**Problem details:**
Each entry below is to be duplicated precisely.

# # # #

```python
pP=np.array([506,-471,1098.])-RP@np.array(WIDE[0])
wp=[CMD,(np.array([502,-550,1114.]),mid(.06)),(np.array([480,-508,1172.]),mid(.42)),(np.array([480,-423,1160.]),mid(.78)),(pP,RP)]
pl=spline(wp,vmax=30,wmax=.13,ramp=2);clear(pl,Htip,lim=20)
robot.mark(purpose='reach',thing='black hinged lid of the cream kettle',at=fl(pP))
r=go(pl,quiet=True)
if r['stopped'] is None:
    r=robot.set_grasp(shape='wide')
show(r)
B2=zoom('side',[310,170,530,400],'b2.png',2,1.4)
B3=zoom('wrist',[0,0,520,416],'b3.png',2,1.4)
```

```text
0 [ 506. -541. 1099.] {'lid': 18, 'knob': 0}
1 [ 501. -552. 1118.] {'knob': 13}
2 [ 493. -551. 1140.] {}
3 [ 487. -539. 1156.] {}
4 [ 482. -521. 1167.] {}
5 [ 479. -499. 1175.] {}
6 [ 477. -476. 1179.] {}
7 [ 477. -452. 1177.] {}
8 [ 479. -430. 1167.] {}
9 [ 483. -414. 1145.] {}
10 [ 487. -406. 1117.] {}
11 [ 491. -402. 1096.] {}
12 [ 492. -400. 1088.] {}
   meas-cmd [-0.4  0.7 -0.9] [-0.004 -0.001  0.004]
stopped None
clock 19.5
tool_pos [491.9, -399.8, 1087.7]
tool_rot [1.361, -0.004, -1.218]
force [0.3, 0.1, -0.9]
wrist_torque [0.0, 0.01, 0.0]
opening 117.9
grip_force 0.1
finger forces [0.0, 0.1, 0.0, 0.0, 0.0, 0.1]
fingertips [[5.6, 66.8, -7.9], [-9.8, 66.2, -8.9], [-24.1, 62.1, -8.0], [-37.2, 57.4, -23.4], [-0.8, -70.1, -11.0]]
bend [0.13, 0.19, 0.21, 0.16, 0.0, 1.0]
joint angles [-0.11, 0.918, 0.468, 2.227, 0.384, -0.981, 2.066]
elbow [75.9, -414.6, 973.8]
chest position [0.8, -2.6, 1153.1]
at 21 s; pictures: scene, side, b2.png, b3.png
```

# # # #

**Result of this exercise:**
```python
pP=np.array([506,-471,1098.])-RP@np.array(WIDE[0])
wp=[CMD,(np.array([502,-550,1114.]),mid(.06)),(np.array([480,-508,1172.]),mid(.42)),(np.array([480,-423,1160.]),mid(.78)),(pP,RP)]
pl=spline(wp,vmax=30,wmax=.13,ramp=2);clear(pl,Htip,lim=20)
robot.mark(purpose='reach',thing='black hinged lid of the cream kettle',at=fl(pP))
r=go(pl,quiet=True)
if r['stopped'] is None:
    r=robot.set_grasp(shape='wide')
show(r)
B2=zoom('side',[310,170,530,400],'b2.png',2,1.4)
B3=zoom('wrist',[0,0,520,416],'b3.png',2,1.4)
```

```text
0 [ 506. -541. 1099.] {'lid': 18, 'knob': 0}
1 [ 501. -552. 1118.] {'knob': 13}
2 [ 493. -551. 1140.] {}
3 [ 487. -539. 1156.] {}
4 [ 482. -521. 1167.] {}
5 [ 479. -499. 1175.] {}
6 [ 477. -476. 1179.] {}
7 [ 477. -452. 1177.] {}
8 [ 479. -430. 1167.] {}
9 [ 483. -414. 1145.] {}
10 [ 487. -406. 1117.] {}
11 [ 491. -402. 1096.] {}
12 [ 492. -400. 1088.] {}
   meas-cmd [-0.4  0.7 -0.9] [-0.004 -0.001  0.004]
stopped None
clock 19.5
tool_pos [491.9, -399.8, 1087.7]
tool_rot [1.361, -0.004, -1.218]
force [0.3, 0.1, -0.9]
wrist_torque [0.0, 0.01, 0.0]
opening 117.9
grip_force 0.1
finger forces [0.0, 0.1, 0.0, 0.0, 0.0, 0.1]
fingertips [[5.6, 66.8, -7.9], [-9.8, 66.2, -8.9], [-24.1, 62.1, -8.0], [-37.2, 57.4, -23.4], [-0.8, -70.1, -11.0]]
bend [0.13, 0.19, 0.21, 0.16, 0.0, 1.0]
joint angles [-0.11, 0.918, 0.468, 2.227, 0.384, -0.981, 2.066]
elbow [75.9, -414.6, 973.8]
chest position [0.8, -2.6, 1153.1]
at 21 s; pictures: scene, side, b2.png, b3.png
```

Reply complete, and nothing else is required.